Lora, una giovane donna, torna a casa, in un quartiere misero di una Sicilia secolare, nel giorno del funerale del padre che, molti anni prima, l’aveva ripudiata e cacciata di casa perché aveva avuto un figlio da un parente sposato, colpa inaccettabile per la sua famiglia. Per anni ha dovuto fare vita di strada, da sola e con grande fatica, e una volta nato il bambino sceglie di lasciarlo davanti alla porta di casa, nella speranza, purtroppo disattesa, di saperlo al sicuro.
Quando ritorna in quel luogo, dopo anni, trova il padre ancora lì, morto e poggiato su un letto, con accanto la madre immobile, che piange e prega.
È il momento di vestire il morto e sgomberare la casa.
Ed è proprio nell’atto di “sgomberare”, che questo luogo si fa teatro di un potentissimo viaggio dell’anima.
Attraverso un corpo a corpo con il padre, anzi con il suo cadavere, Lora cercherà di liberarsi dai traumi e dalle violenze subite, ma la cosa che lo eleva ancor di piu ad un rito non solo catartico, ma quasi esoterico secondo me, è che Lora è l’unica a parlare in presenza di genitori che sembrerebbero entrambe morti. Non solo il padre quindi, ma anche la madre – interpretata magistralmente da Brunella Platania- , seppur lì in carne ossa, resta fissa, come morta, in una preghiera silenziosa, facendosi raffigurazione pittorica di un dolore muto a incarnare simbolicamente una generazione di madri, vittime del patriarcato.

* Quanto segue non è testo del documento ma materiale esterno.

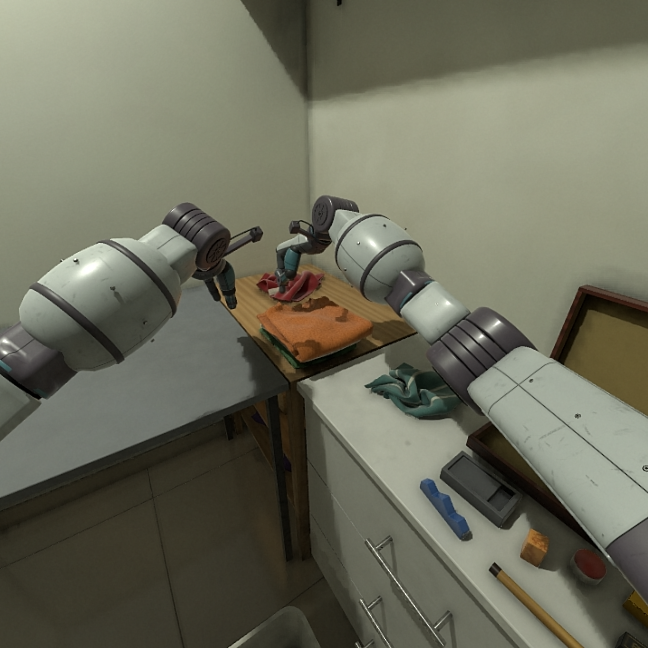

In scena Michele Placido, che ne è anche regista, affiancato da Valentina Bartolo… e poi Paolo Gattini e Brunella Platania. Come sei stata scelta per questo viaggio?

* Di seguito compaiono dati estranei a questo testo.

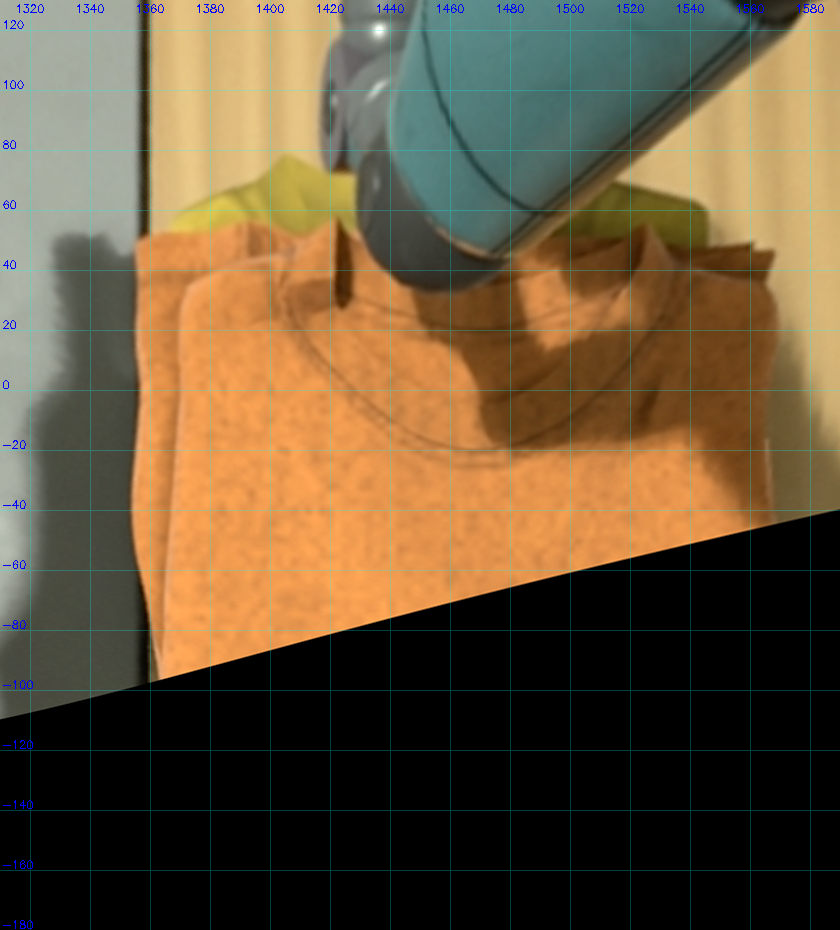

Ho fatto un’audizione. L’occasione è nata dall’incontro con Federica Luna Vincenti, artista poliedrica, e produttrice del progetto.
Una sera è venuta a Teatro a vedere uno spettacolo in cui ero in scena, non ci conoscevamo prima… pochi mesi dopo sono stata chiamata per fare il provino con Michele.
È stata un audizione molto emozionante per me.
Quindi nel Pirandello di Placido hai tre ruoli. Compari in apertura come Marta Abba, poi come allucinazione della moglie del protagonista de “L’uomo dal fiore in bocca” e in ultimo diventi tu protagonista nell’atto conclusivo “Sgombero”. Come ti sei preparata per affrontare quest’ultimo personaggio e quanto hai messo di Valentina in Lora?
Guarda, inizialmente sono partita dalla ricerca di ispirazioni e fonti che mi restituissero la dimensione che avevo percepito leggendo la novella, e su questo io e Michele ci siamo scambiati pensieri, immagini…
Per esempio alcuni quadri veristi, Teofilo Patini e altri. Però, ecco, il verismo è una trappola, Pirandello si discosta dal verismo, è una forma che poi cambia, e anche in questa novella è cosi. Per cui ci è venuto in aiuto Kantor, con quel tipo di avanguardia che aveva un rapporto visionario della tragedia.
Lora evolve tantissimo anche nel rapporto con il pubblico e nel linguaggio. Inizialmente rompe la quarta parete, parla al pubblico, ha un linguaggio vero, brusco, viene dalla strada, è dissacrante nei confronti della religione cattolica, non teme di disgustare gli altri, di provocarli senza pudore… c’è un clima a metà tra folklore ed estrema miseria, ma gradualmente quel mondo lì, inizia a deformarsi come in un sogno, e lei stessa si deforma, cambia e attraversa una condizione interiore di dolore enorme, che rompe le regole di spazio e tempo, fino a raggiungere una dimensione direi rituale.
La novella è stata riadattata apposta per il teatro da Michele stesso, in collaborazione con la nostra dramaturg Giulia Bartolini.
Volevamo tirare fuori il dolore di “Sgombero” nella prospettiva di un percorso viscerale, che coinvolgesse il pubblico in una catarsi collettiva.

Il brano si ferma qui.